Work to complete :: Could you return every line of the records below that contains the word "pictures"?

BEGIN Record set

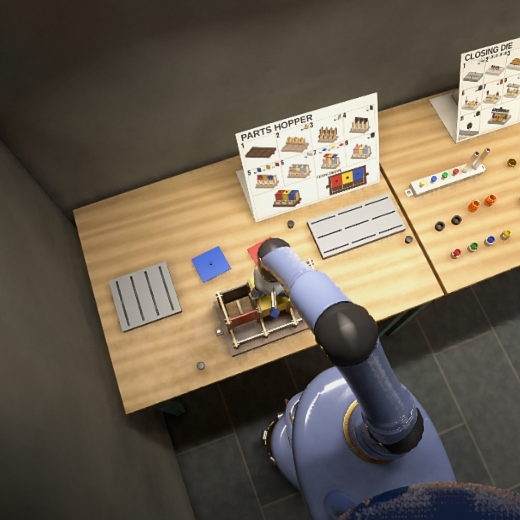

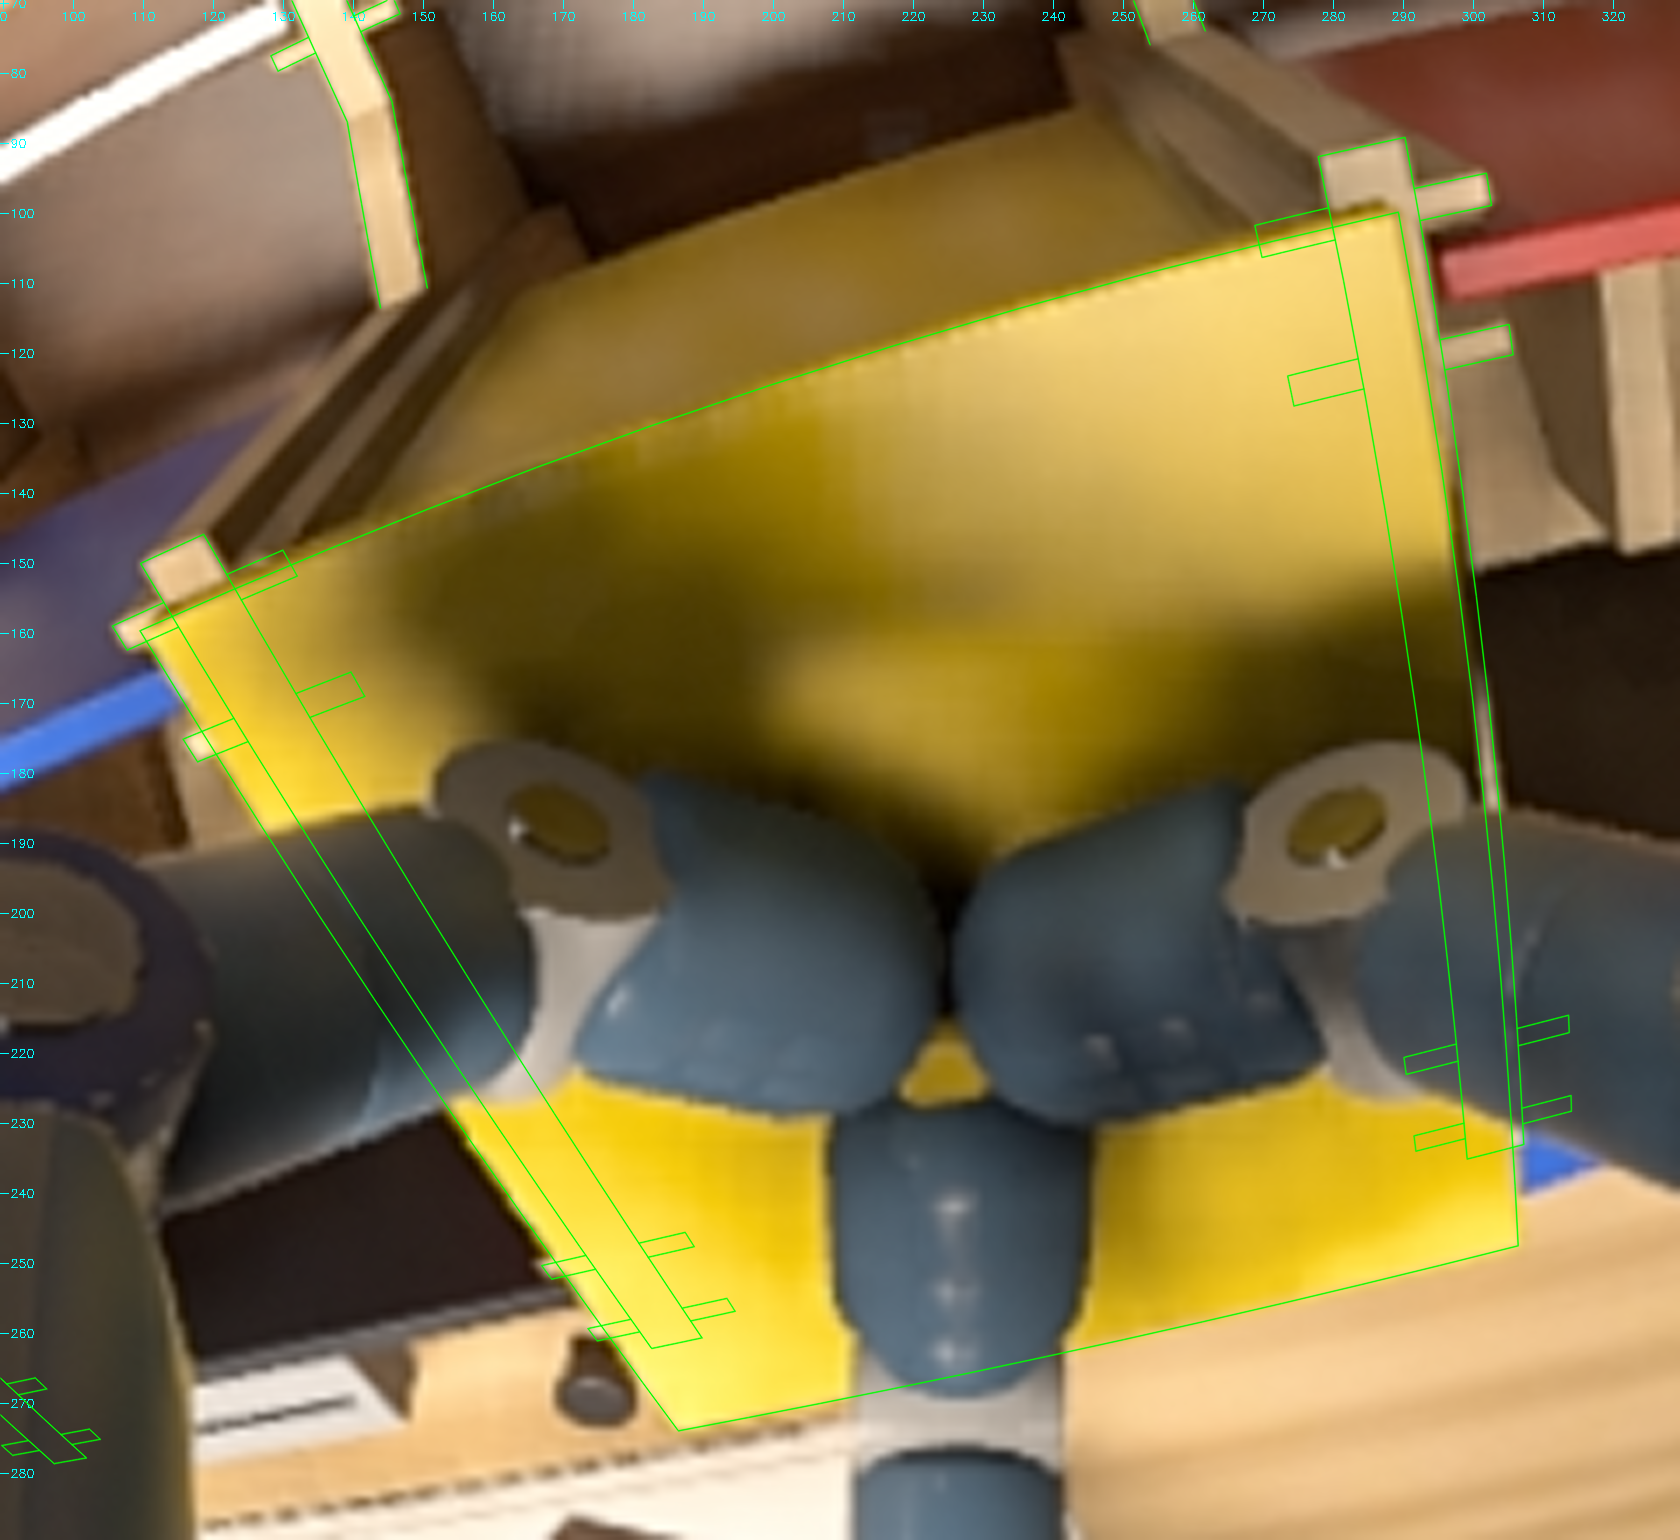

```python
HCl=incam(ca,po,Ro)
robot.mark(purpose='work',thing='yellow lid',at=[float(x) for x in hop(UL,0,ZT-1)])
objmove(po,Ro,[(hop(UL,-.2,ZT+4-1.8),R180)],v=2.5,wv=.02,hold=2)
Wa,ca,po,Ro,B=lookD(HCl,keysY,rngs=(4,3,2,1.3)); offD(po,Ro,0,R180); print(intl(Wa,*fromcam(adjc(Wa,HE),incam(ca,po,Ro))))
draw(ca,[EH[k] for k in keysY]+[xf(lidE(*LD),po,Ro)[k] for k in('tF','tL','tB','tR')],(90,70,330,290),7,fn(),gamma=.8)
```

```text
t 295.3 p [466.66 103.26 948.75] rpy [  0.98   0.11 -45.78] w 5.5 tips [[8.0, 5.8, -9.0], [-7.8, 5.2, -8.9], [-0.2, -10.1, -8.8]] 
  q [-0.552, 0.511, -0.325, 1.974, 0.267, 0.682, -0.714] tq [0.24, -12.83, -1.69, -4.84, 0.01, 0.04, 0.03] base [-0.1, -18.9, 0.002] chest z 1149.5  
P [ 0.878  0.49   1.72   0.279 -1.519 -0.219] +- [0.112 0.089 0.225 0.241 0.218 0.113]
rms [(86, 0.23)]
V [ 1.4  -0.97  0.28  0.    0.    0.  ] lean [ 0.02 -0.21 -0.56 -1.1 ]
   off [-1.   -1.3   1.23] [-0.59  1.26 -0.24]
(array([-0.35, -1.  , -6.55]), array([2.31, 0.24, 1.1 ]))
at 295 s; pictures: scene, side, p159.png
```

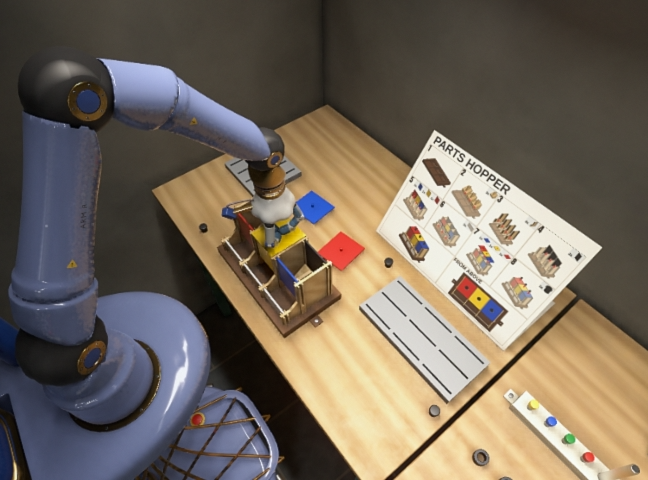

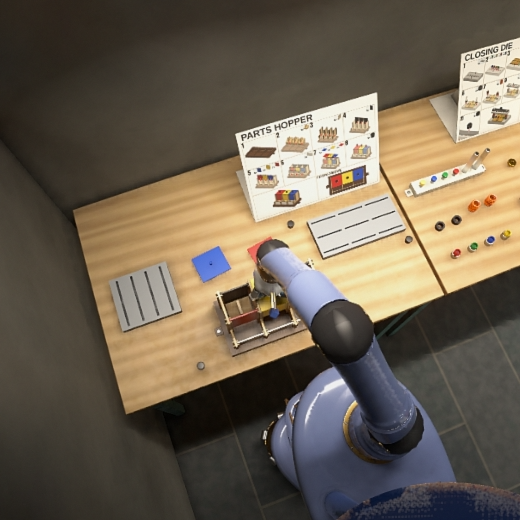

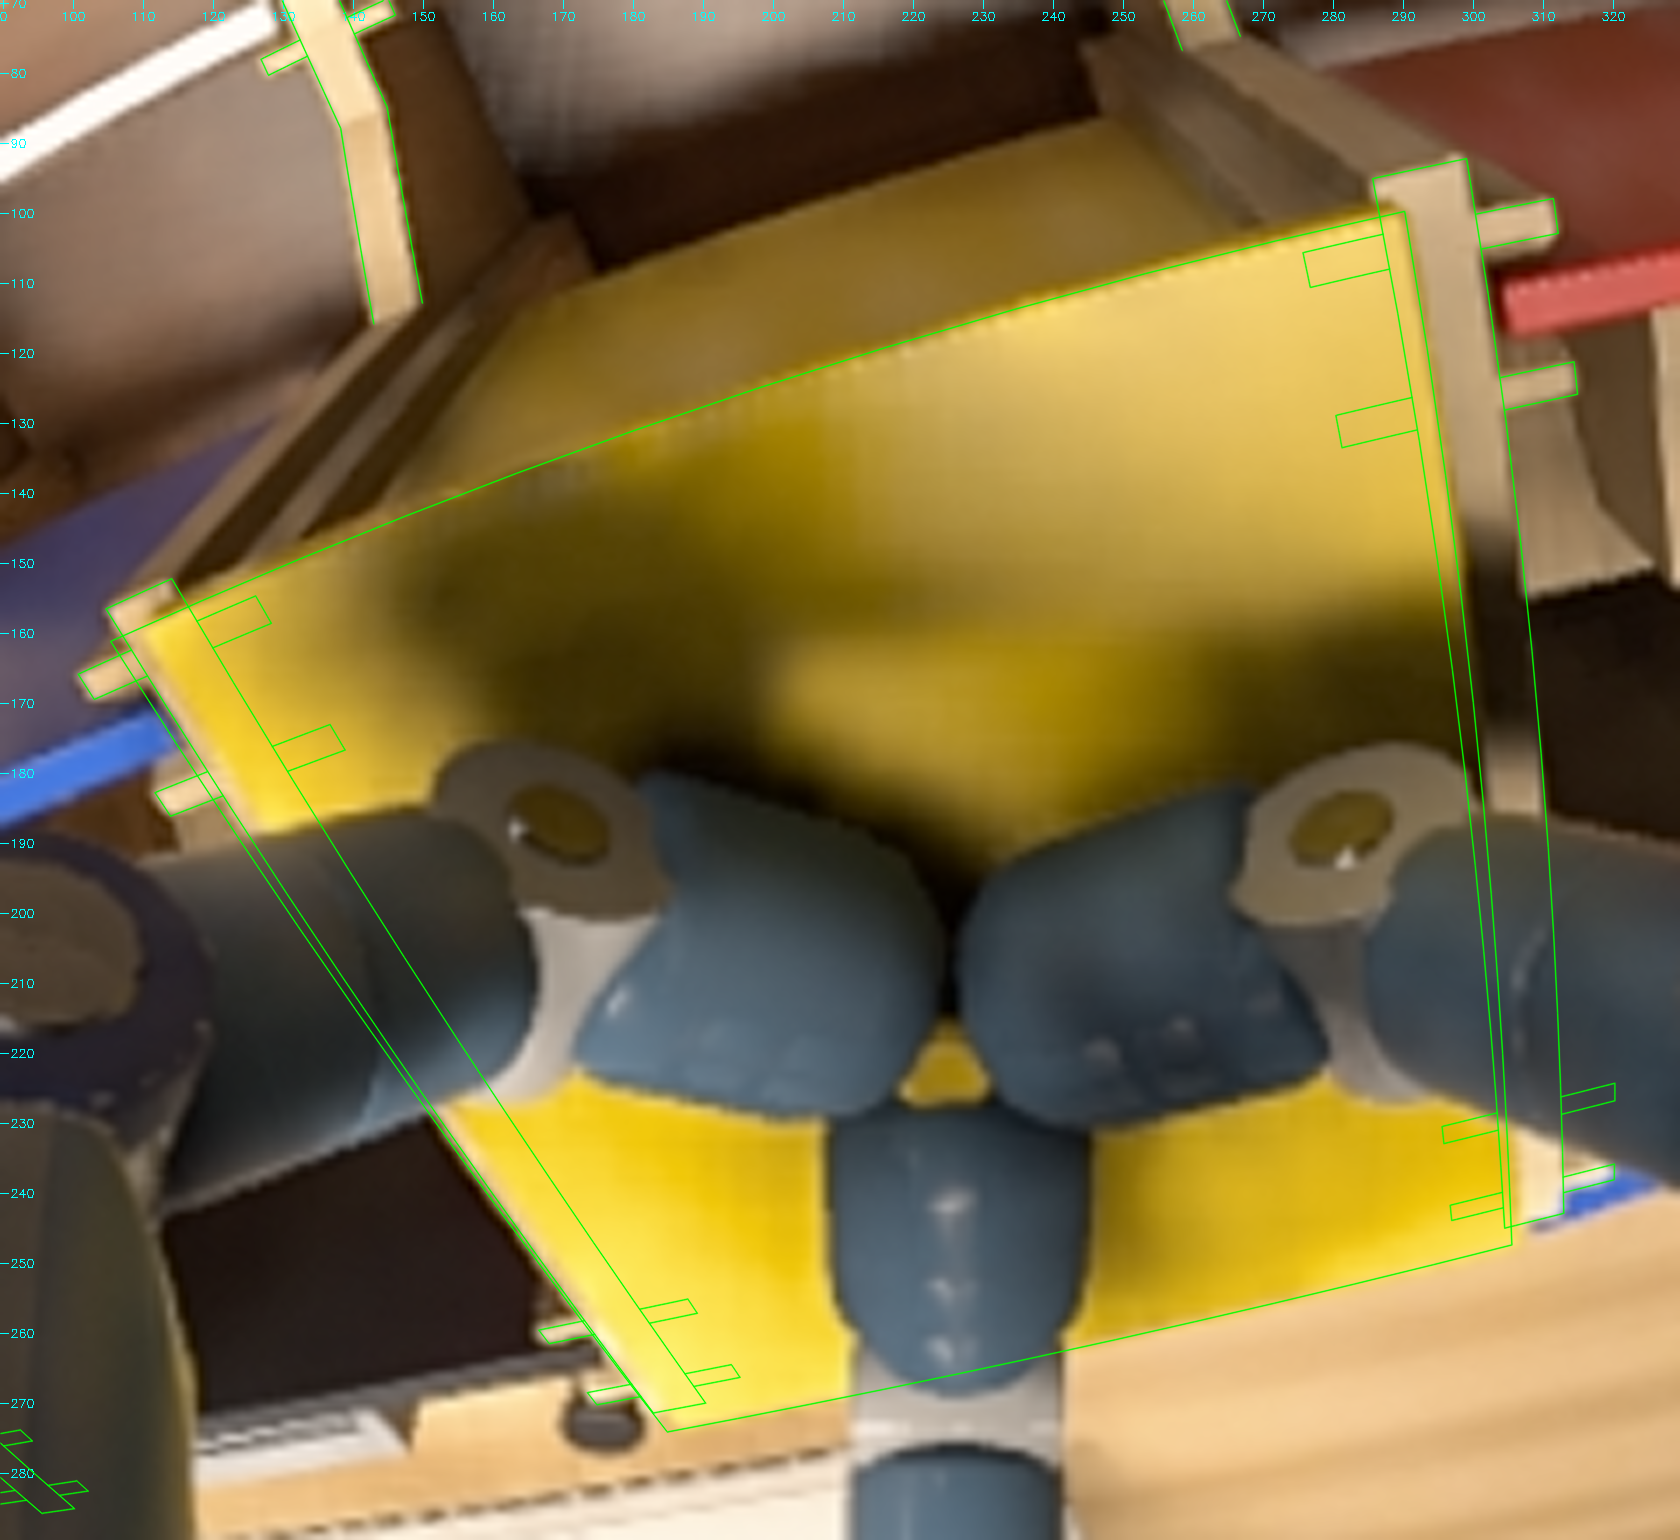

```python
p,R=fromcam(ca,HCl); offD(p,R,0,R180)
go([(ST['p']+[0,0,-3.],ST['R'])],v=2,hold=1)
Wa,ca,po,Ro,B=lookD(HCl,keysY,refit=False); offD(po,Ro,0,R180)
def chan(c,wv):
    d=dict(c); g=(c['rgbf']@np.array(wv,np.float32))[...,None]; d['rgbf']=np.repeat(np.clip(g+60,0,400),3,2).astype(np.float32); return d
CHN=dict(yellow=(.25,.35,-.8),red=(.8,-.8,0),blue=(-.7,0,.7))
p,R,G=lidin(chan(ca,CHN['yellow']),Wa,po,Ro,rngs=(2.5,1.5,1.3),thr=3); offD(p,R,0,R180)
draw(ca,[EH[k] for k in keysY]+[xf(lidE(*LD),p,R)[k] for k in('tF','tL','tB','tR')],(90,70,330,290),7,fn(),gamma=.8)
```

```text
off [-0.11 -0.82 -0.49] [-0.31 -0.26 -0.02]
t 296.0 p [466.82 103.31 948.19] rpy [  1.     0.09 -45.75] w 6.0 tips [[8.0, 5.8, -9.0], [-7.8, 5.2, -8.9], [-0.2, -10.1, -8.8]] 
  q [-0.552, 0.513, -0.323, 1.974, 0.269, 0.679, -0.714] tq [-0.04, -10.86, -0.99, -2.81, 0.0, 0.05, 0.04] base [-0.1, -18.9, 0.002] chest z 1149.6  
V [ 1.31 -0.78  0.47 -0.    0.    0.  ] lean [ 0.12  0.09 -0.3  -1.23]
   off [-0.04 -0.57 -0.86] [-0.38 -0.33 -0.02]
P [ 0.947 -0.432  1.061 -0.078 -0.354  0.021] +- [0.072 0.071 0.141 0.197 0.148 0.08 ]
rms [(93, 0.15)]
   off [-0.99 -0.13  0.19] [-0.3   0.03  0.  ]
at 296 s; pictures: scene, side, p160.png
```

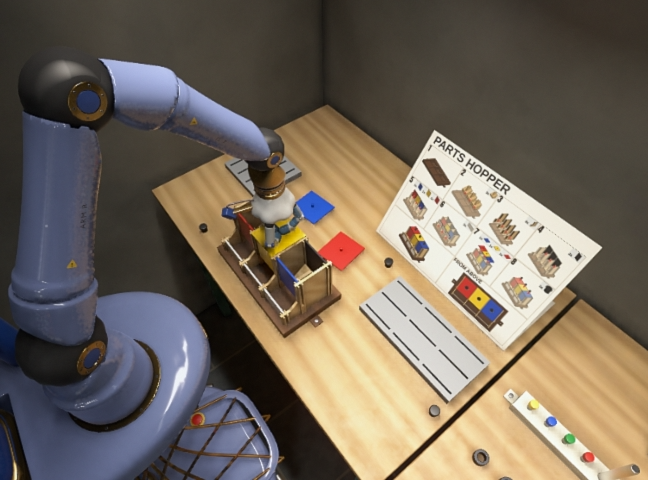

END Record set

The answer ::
at 295 s; pictures: scene, side, p159.png
at 296 s; pictures: scene, side, p160.png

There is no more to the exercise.